BluePoint Atlas solar car

ユニークな弾丸のような形状のブルーポイント・アトラスソーラーカー

ベルギーの Agoria Solar チームがMaterialiseと提携

工学部の学生チームは、夏の初めから、他国のソーラーチームと新たなチャレンジに挑むことを第一の目標として、新しいソーラーカーの設計に取り組んできました。経験豊富なチームは、2019年のチャンピオンに輝いた時の調子を維持し続けるようにしています。この時はMaterialise と提携してバッテリーケースを設計したこともあります。

3Dプリンター で作られた製品が何度も証明してきたように、AMは従来の製造方法では作れない軽量化構造を造形するのに最適です。「3Dプリントでは、基本となる3つの異なる瞬間があります。まず、試作段階、次に計算通りに動作しているかどうかを確認する検証段階、最後に車のパーツです」と Agoria Solar チームのメカニクス責任者であるBart Depredomme氏は説明します。

今年は、バッテリーケースとステアリングハンドルという2つの主要な自動車用パーツの開発にMateialiseが協力しました。Bart Depredomme氏は、Materialiseの専門知識がプロジェクトの成果を大きく変えると言います。「バッテリーケースは空気の流れを確保する必要があるため、複雑なデザインになっています。また、ステアリングハンドルは、人間工学に基づいた柔軟な素材を使用する必要があります。Materialiseのおかげで、デザインを改善し、耐久性と信頼性のある車にするためのアイデアを練ることができました」。

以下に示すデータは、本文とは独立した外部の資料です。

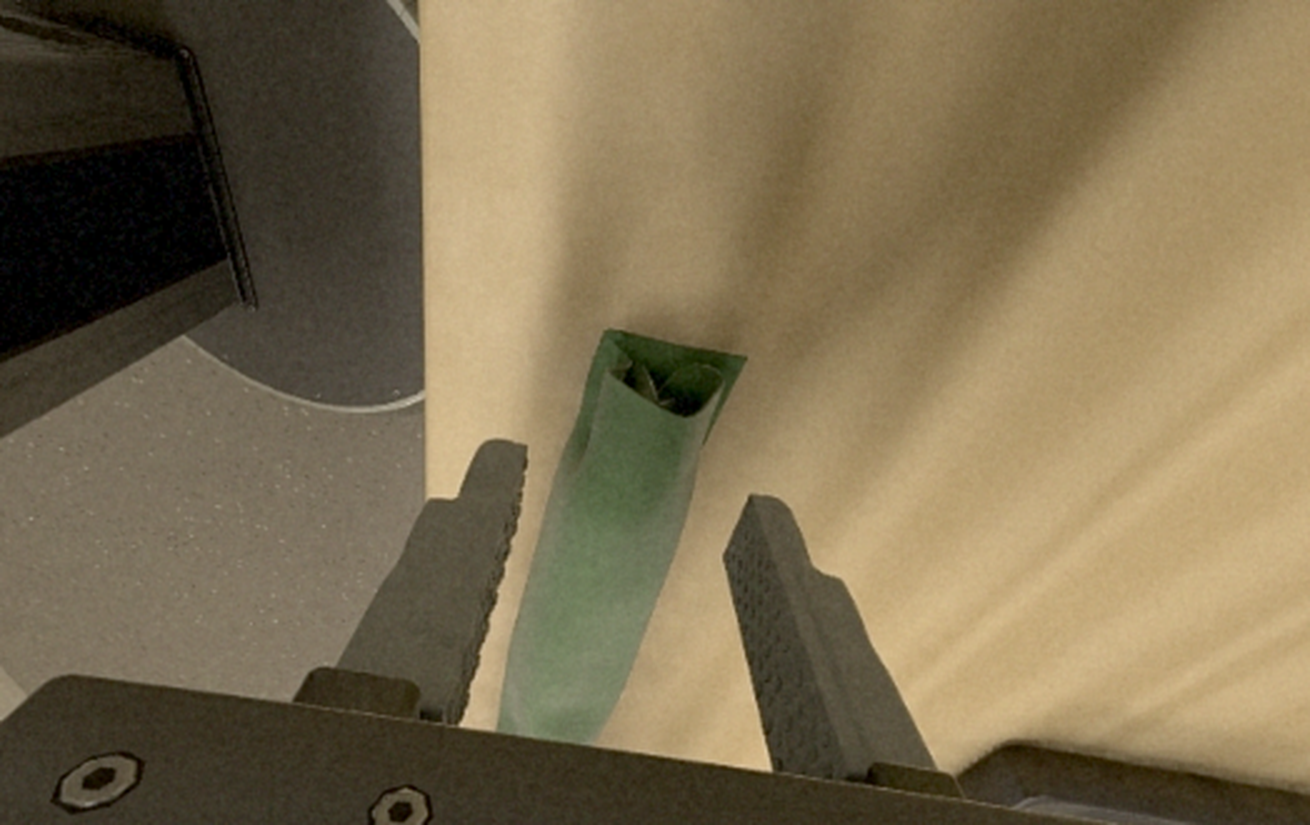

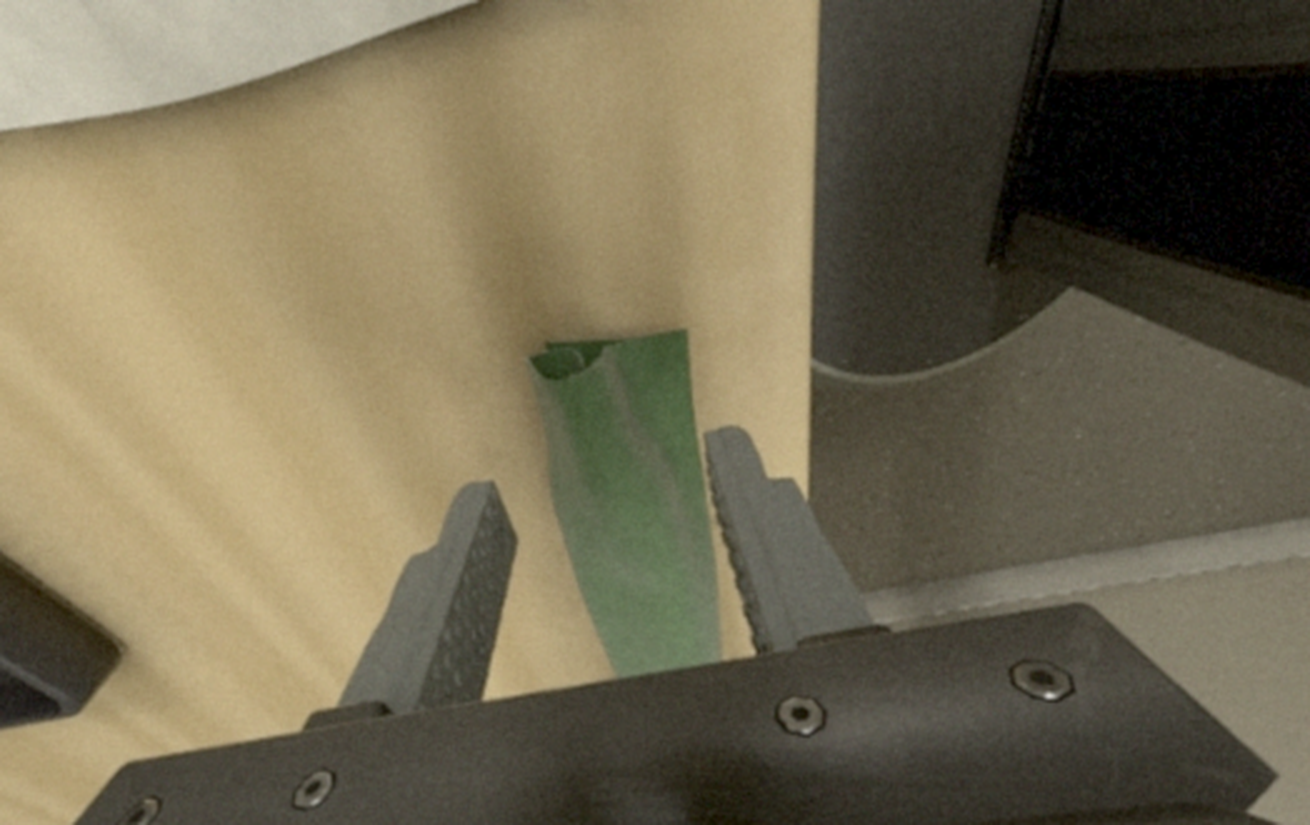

実際、2,000kmの耐久レースに出場する場合、何が起こるか予測不可能で、わずかな運転ミスや技術ミスがすべてを危険にさらす可能性があります。だからこそ、サハラ砂漠の真ん中で5日間走り続けるためには、信頼できるサプライヤーを確保することが重要となるのです。

Solar car race in the desert

Agoria Solarチームは、モロッコのサハラ砂漠を横断する新ソーラーレース、「ソーラーチャレンジ・モロッコ」に参加

前回のレースでは、競合チームがレース中にバッテリーケースが炎上するというアクシデントに見舞われました。言うまでもなく、炭素繊維と可燃性のバッテリーで作られた130キロで走行するソーラーカーでの事故は経験したくはありません。そのためには安全性が最も重要です。「安全上の理由だけでなく、車のパーツを修理するために停止するのはタイムロスです。だからこそ、パートナー選びには慎重を期しているのです」とDepredomme氏は説明します。

また、Materialiseの造形データ作成用ソフトウェアMagicsを使用することで、どれだけ時間を節約できたかにも触れています。「このソフトウェアは、すべてを簡単かつ迅速にしてくれます。このソフトウェアのおかげで、すべてのパーツが造形可能であること、高品質であることを確認でき、コストのかかる造形失敗を回避することができました」と、Agoria Solarのチームメンバーはパートナーシップの成功を祝いながら説明します。

今秋、アフリカ大陸での国際レースに挑戦予定のソーラーチーム。私たちは、彼らの幸運を祈りながら BluePoint Atlas の応援をします。